SALENTO – Dopo la crisi delle patate, la guerra delle ciliegie, vi parliamo della quasi scomparsa del cappero salentino. Tutte queste vicende che stanno mettendo a dura prova l’economia delle piccole imprese salentine e l’agricoltura sono dovute a scelte di mercato. I grandi dettano le regole, i piccoli vengono schiacciati.

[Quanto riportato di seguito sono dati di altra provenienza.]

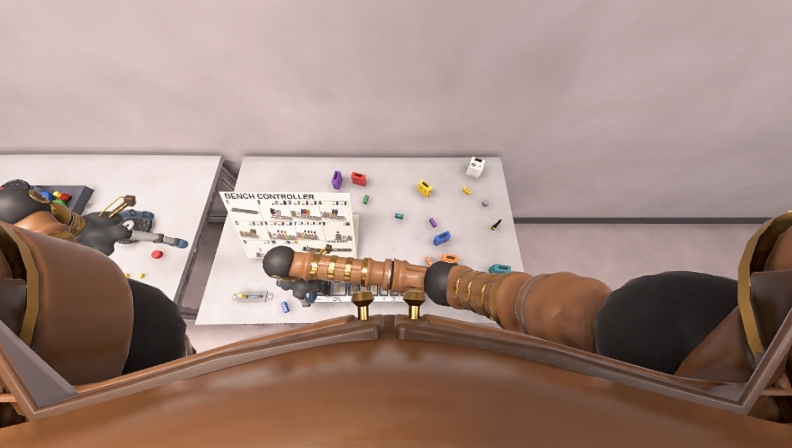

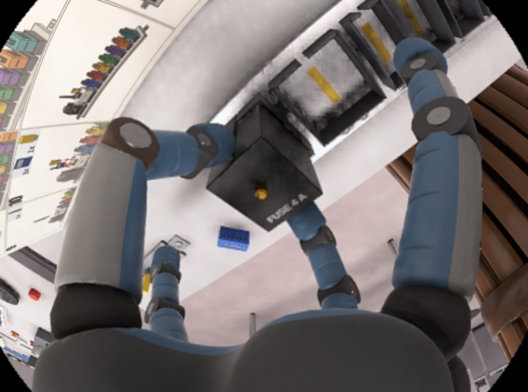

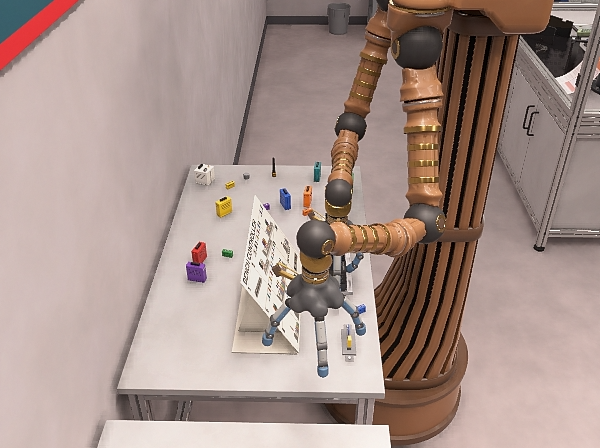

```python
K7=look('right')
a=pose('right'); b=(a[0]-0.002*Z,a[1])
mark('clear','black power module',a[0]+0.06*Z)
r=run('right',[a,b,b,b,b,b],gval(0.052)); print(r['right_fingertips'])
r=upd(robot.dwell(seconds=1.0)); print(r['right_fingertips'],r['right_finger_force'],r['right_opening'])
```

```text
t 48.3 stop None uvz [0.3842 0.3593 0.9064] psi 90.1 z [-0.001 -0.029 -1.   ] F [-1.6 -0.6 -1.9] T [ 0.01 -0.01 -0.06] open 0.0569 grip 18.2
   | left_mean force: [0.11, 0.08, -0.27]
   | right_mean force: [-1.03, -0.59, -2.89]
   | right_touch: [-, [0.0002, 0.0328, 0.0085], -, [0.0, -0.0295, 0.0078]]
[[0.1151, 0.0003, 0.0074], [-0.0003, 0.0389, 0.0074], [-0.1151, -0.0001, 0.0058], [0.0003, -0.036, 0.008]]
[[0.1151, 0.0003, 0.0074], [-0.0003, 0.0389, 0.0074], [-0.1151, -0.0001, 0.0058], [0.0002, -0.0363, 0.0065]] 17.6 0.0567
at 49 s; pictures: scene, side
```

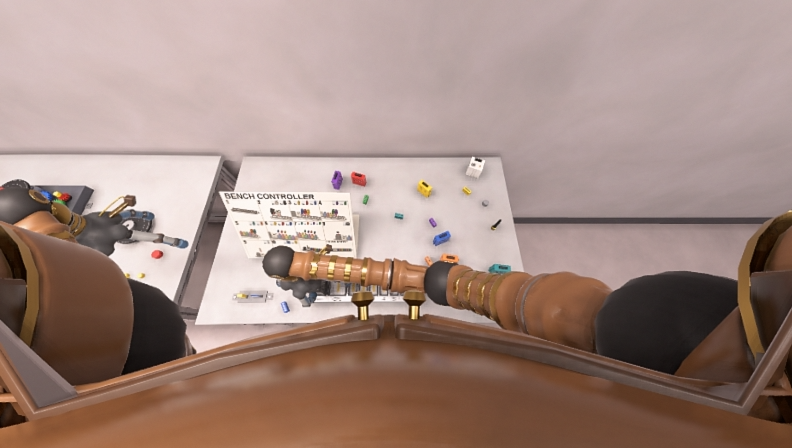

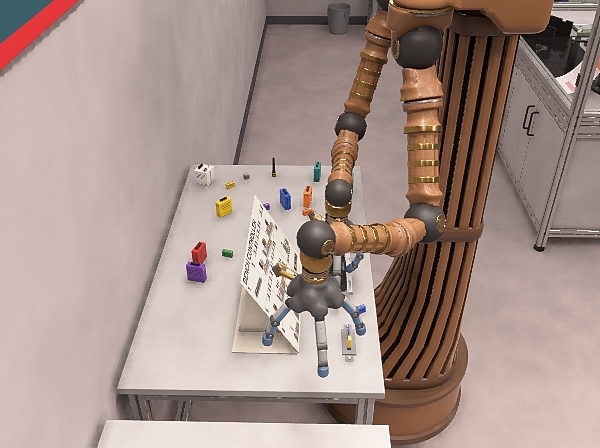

Qualcuno ha deciso che è meglio importare i capperi dall’Africa perché si risparmia. Eppure puntare sul cappero nostrano significa tutelare il territorio e appoggiare la filosofia ambientalista del chilometro zero. “Nelle campagne di Taviano, Racale e Alliste il cappero era protagonista, ma oggi è quasi scomparso – spiega l’esperto Marco Margari – La politica non ha puntato su questi prodotti: abbiamo preferito l’importazione dai paesi del nord Africa. Ricordo le campagne delle marine tutte pulite dalle erbacce con nuclei familiari intenti alla raccolta dei capperi: è cambiato un mondo. Esistevano in agro di Racale piante secolari. Ormai i produttori storici sono passati a miglior vita. Abbiamo perso una ricchezza, uno dei nostri prodotti tipici. È il prezzo della globalizzazione: non si è reinvestito e quel prodotto è svanito con gli agricoltori classe ‘40”.
CAPPERO SALENTINO
”Dobbiamo investire sul cappero di Racale, con azioni di marketing e supporto a quel tipo di imprenditoria. Dobbiamo puntare sul marchio salentino. Al nord sono più bravi di noi ad andare sui mercati esteri, unendosi cooperative, e a supportare i propri prodotti” – spiega il consigliere regionale ed agronomo Cristian Casili.